Thursday, 23 April 2009

Cheney wants to tell us everything about his role in approving torture...so let's give him enough rope to hang himself!



In the 1992 film 'A Few Good Men' there is a scene where Lt. Daniel Kaffee (played by Tom Cruise) tells his legal team that the key to winning the trial is to get Col. Nathan R. Jessep (played by a snarling Jack Nicholson) to admit that he gave the order for a 'code red' to be carried out against a young Private in his company at the Guantanamo Bay naval base, which subsequently led to his death. When Kaffee's team scoff at the idea that a high-ranking military figure like Jessep will simply confess, he explains his optimism thus:

"I think [Jessep] wants to say it. I think he's pissed off that he's gotta hide from us. I think he wants to say that he made a command decision and that's the end of it...no one's gonna tell him how to run his base."

Do you know who the Jessep character reminds me of? Dick Cheney.

When Cheney casually admitted that he sanctioned torture during an interview with ABC's Jonathan Karl last December, I got the distinct impression that he was just desperate to make it known. Not because he's been carrying a terrible burden of guilt; but because, like Jessep, he was incensed at the notion that he should have to field questions about the decisions he's made. If Barack Obama grew a pair and decided to bring the Bush cabal to trial for their crimes, Cheney wouldn't go into hiding - he'd be front row, centre, with a discernable smirk-cum-snarl painted across his punchable face.

He was at it again recently. When the Obama administration recently published the 'torture memos', who do you think was in the cheerleading section for even more memos to be released? That's right: Dick Cheney! He wasn't running the other way, lying low, or booking a one-way ticket to some South American resort for old war criminals, he was doing everything in his power to secure the release of further memos. Memos he believes will show "how good the intelligence was" that was obtained through torture; namely waterboarding.

Not too long after Cheney's calls for more memos to be released, former FBI agent Ali Soufan - who interrogated Abu Zubaydah for three months in 2002 using traditional methods - wrote in the New York Times that no actionable intelligence was gained from Zubaydah using 'enhanced interrogation techniques' that wasn’t, or couldn’t have been, gained from regular tactics. Furthermore, according to Soufan, such techniques also "backfired on more than a few occasions" (although, these instances remain classified).

Still, Cheney's so desperate to trumpet his involvement in the torture of these men that he's actually trying to make us believe that the intelligence they got was "good"!
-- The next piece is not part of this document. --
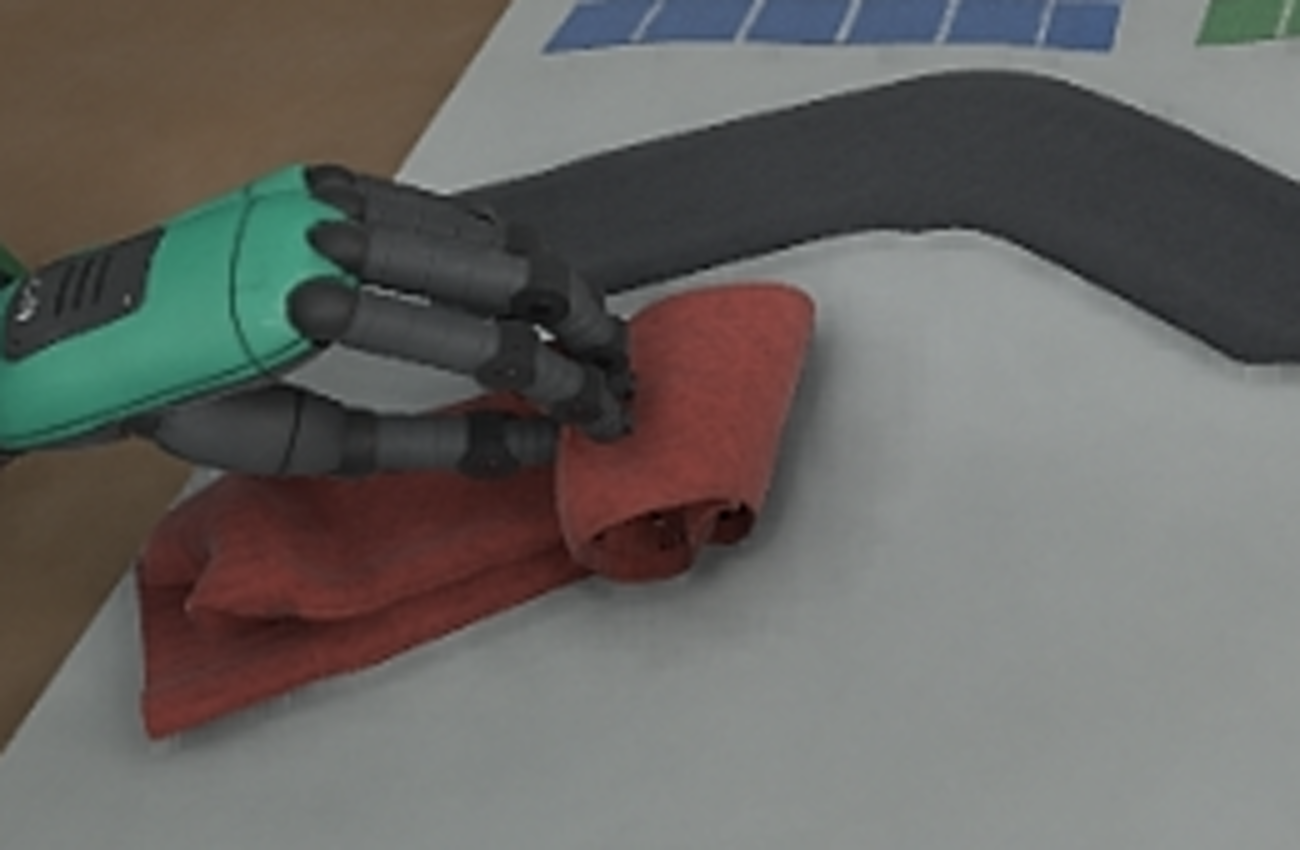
But it's worth remembering Khalid Shaikh Mohammed's testimony before a closed-door hearing at Guantanamo Bay in March 2007, where he claimed to have been involved in a plan for a “second wave” of attacks against major US landmarks, which included the Plaza Bank building in Seattle, Washington, as a potential target. However, the Plaza Bank was founded in early 2006 (around three years after his arrest), which made this particular claim an unusual one. Furthermore, his confession to the beheading of journalist, Daniel Pearl, was also unconvincing. In fact, Pearl’s own father said that the facts surrounding his son’s murder “don’t match [KSM’s] story".

It's also worth remembering that Khalid Shaikh Mohammed was reportedly waterboarded 183 times in one month. ONE MONTH! And yet that's the best intelligence his torturers could get out of him. When John McCain was told this figure on Fox News, he responded:

"Waterboarding is torture, period. I can assure you that once enough physical pain is inflicted on someone, they will tell that interrogator whatever they think they want to hear."

For once, McCain's absolutely right. But the fact that torture wasn't really as effective as Cheney believes it was, doesn't matter. He just can't bare the fact that people are daring to question his highly questionable (and morally repugnant) decisions. In his twisted mind, torture works, and he's pissed off that he's got to keep justifying himself to a bunch of bleeding heart liberals.

He's untouchable, unrepentant and seriously unhinged...which is why we need to get him on the stand! I promise you, he won't be able to stop himself from admitting the very darkest aspects of his involvement (with his frugal use of words), so we should give him an ample length of rope and watch what he does with it.

Cheney is up to his neck in lies and torture and death...and yet more lies. It was Cheney's office that cultivated a pro-torture environment post-9/11. And it was he and Donald Rumsfeld who demanded that interrogators find evidence of an al Qaida-Iraq link (which was never found). Furthermore, by May 28, in accordance with a Freedom of Information Act lawsuit filed by the American Civil Liberties Union, the Pentagon plans to release hundreds of photos showing US personnel allegedly abusing prisoners in Iraq and Afghanistan (i.e. not just a few low-ranking "bad apples" at Abu Ghraib). The shit is still to hit the fan. And when it does, Cheney's face will be so spattered as to be almost unrecognisable.

So, if Cheney's itching to reveal all about his role in torture, then let's give him a stage...and the rope. I just know he'll put it to good use.